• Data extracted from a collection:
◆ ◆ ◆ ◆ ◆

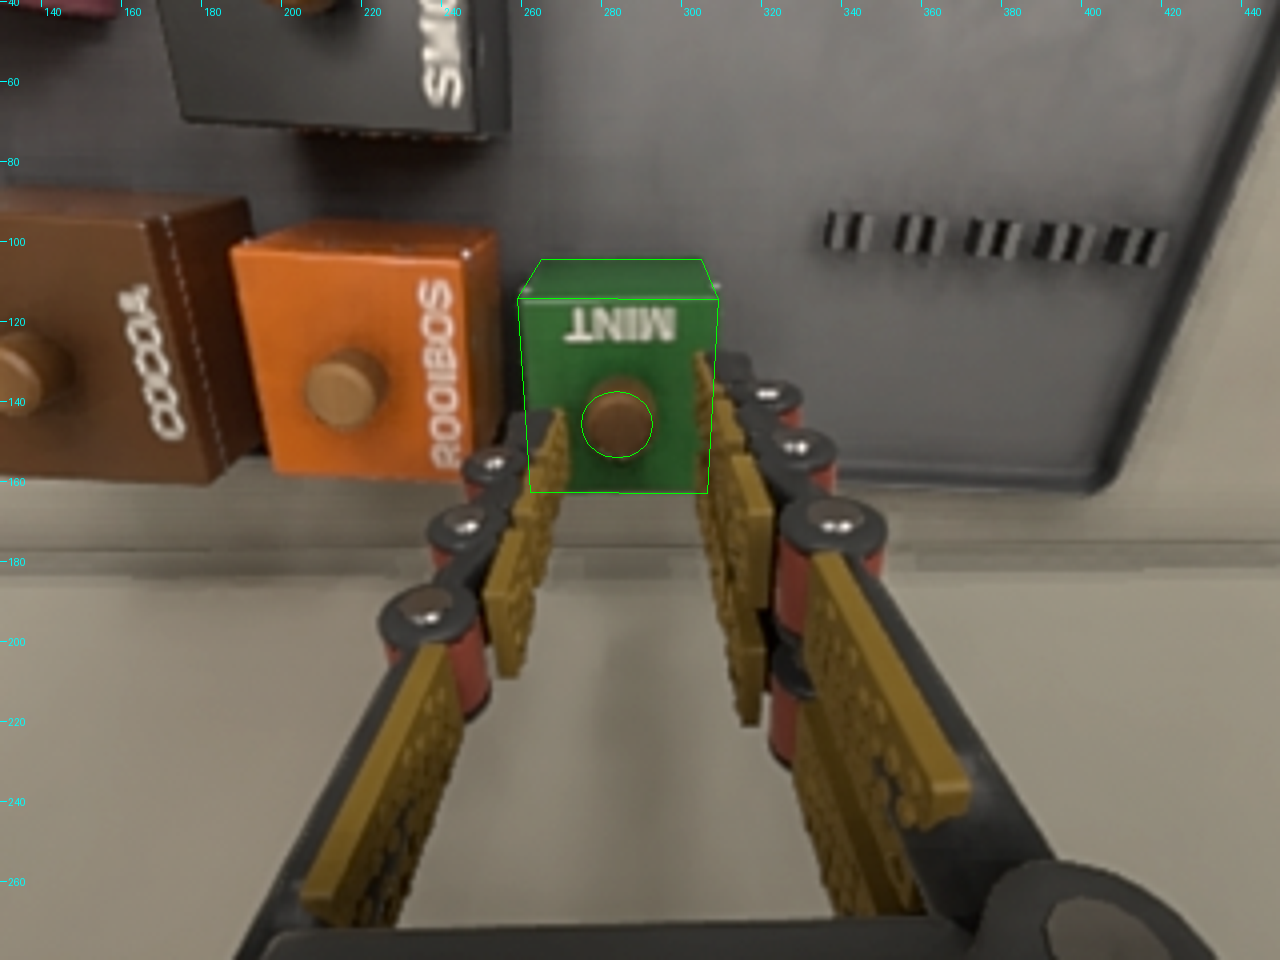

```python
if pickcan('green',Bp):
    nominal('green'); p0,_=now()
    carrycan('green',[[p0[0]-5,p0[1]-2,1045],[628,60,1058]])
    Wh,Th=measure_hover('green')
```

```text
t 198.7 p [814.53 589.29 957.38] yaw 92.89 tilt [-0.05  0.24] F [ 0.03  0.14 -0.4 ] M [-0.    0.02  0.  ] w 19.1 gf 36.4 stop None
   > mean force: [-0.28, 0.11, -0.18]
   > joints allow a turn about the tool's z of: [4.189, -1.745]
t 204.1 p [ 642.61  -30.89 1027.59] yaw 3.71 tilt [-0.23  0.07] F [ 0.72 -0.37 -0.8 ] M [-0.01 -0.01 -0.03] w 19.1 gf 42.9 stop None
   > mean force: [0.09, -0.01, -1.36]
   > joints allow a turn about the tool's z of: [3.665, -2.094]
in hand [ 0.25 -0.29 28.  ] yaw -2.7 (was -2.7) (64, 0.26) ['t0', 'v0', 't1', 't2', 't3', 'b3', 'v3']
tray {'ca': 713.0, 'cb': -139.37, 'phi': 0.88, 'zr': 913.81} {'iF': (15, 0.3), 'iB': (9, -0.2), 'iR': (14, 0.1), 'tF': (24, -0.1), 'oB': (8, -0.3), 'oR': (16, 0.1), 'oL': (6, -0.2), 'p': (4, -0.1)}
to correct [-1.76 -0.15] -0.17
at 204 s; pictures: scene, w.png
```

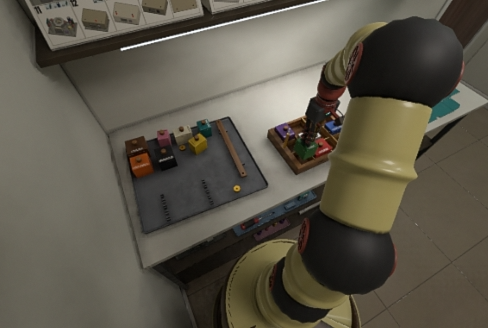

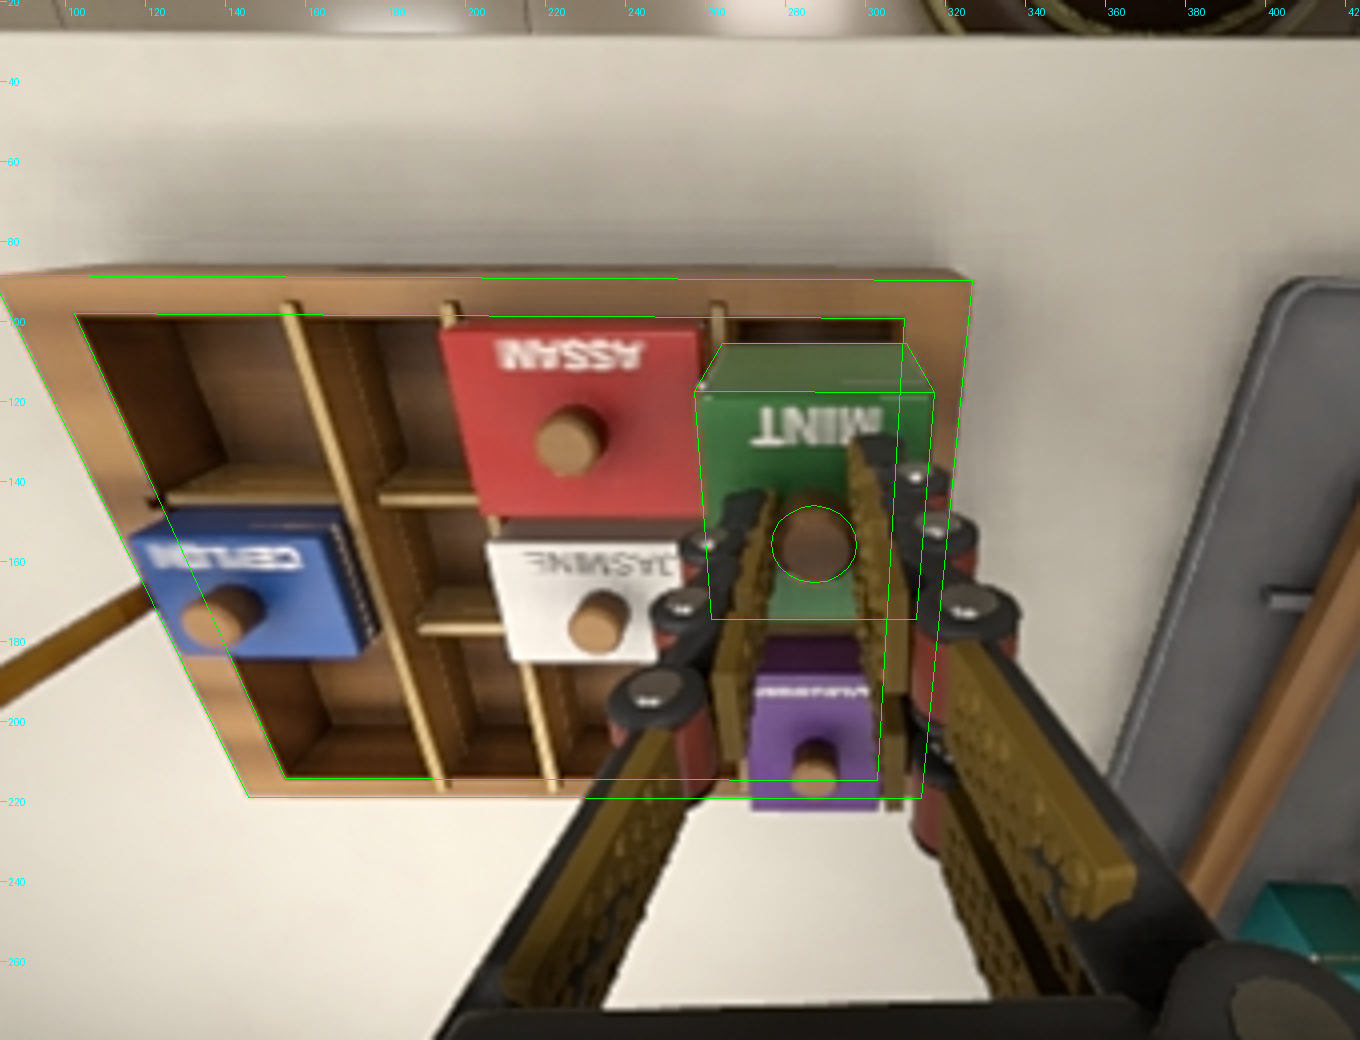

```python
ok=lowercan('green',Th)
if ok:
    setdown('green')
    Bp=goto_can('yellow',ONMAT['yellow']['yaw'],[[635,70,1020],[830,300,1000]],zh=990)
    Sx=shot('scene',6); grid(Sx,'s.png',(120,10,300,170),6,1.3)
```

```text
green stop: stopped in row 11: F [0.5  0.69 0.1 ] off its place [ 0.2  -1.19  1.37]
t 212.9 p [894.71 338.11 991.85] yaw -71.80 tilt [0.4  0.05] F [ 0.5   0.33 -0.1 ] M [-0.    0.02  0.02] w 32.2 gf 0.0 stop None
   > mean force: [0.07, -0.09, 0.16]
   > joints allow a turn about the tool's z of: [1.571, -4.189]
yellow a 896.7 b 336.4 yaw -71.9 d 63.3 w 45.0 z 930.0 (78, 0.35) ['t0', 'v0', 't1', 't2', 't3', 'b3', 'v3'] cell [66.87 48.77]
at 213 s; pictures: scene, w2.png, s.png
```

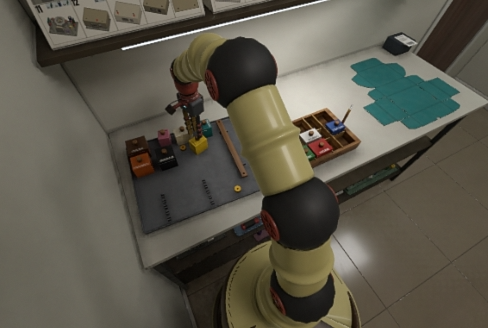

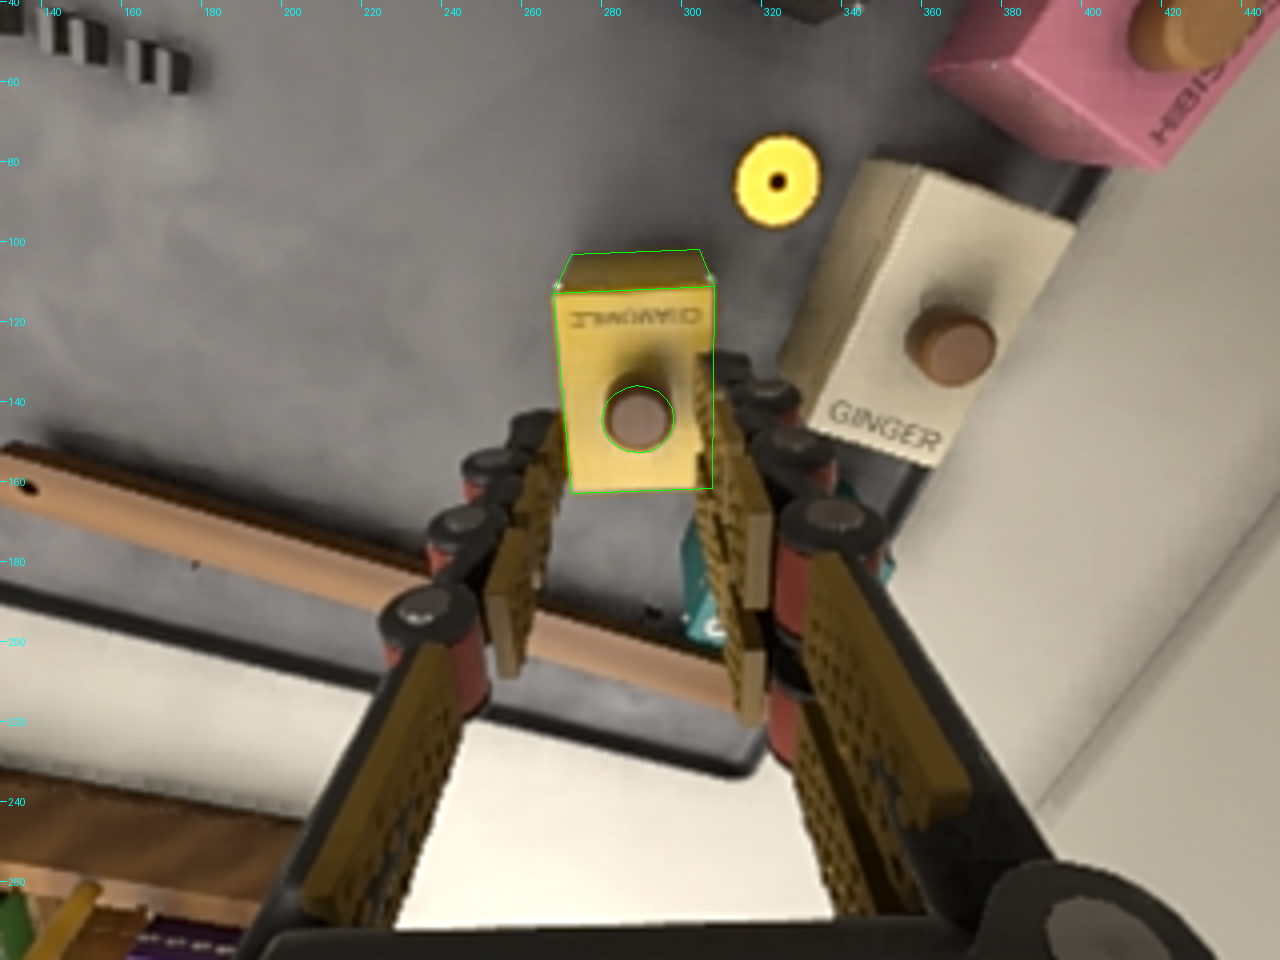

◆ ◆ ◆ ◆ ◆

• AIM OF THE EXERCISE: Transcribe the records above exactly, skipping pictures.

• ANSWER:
```python
if pickcan('green',Bp):
    nominal('green'); p0,_=now()
    carrycan('green',[[p0[0]-5,p0[1]-2,1045],[628,60,1058]])
    Wh,Th=measure_hover('green')
```

```text
t 198.7 p [814.53 589.29 957.38] yaw 92.89 tilt [-0.05  0.24] F [ 0.03  0.14 -0.4 ] M [-0.    0.02  0.  ] w 19.1 gf 36.4 stop None
   > mean force: [-0.28, 0.11, -0.18]
   > joints allow a turn about the tool's z of: [4.189, -1.745]
t 204.1 p [ 642.61  -30.89 1027.59] yaw 3.71 tilt [-0.23  0.07] F [ 0.72 -0.37 -0.8 ] M [-0.01 -0.01 -0.03] w 19.1 gf 42.9 stop None
   > mean force: [0.09, -0.01, -1.36]
   > joints allow a turn about the tool's z of: [3.665, -2.094]
in hand [ 0.25 -0.29 28.  ] yaw -2.7 (was -2.7) (64, 0.26) ['t0', 'v0', 't1', 't2', 't3', 'b3', 'v3']
tray {'ca': 713.0, 'cb': -139.37, 'phi': 0.88, 'zr': 913.81} {'iF': (15, 0.3), 'iB': (9, -0.2), 'iR': (14, 0.1), 'tF': (24, -0.1), 'oB': (8, -0.3), 'oR': (16, 0.1), 'oL': (6, -0.2), 'p': (4, -0.1)}
to correct [-1.76 -0.15] -0.17
at 204 s; pictures: scene, w.png
```



```python
ok=lowercan('green',Th)
if ok:
    setdown('green')
    Bp=goto_can('yellow',ONMAT['yellow']['yaw'],[[635,70,1020],[830,300,1000]],zh=990)
    Sx=shot('scene',6); grid(Sx,'s.png',(120,10,300,170),6,1.3)
```

```text
green stop: stopped in row 11: F [0.5  0.69 0.1 ] off its place [ 0.2  -1.19  1.37]
t 212.9 p [894.71 338.11 991.85] yaw -71.80 tilt [0.4  0.05] F [ 0.5   0.33 -0.1 ] M [-0.    0.02  0.02] w 32.2 gf 0.0 stop None
   > mean force: [0.07, -0.09, 0.16]
   > joints allow a turn about the tool's z of: [1.571, -4.189]
yellow a 896.7 b 336.4 yaw -71.9 d 63.3 w 45.0 z 930.0 (78, 0.35) ['t0', 'v0', 't1', 't2', 't3', 'b3', 'v3'] cell [66.87 48.77]
at 213 s; pictures: scene, w2.png, s.png
```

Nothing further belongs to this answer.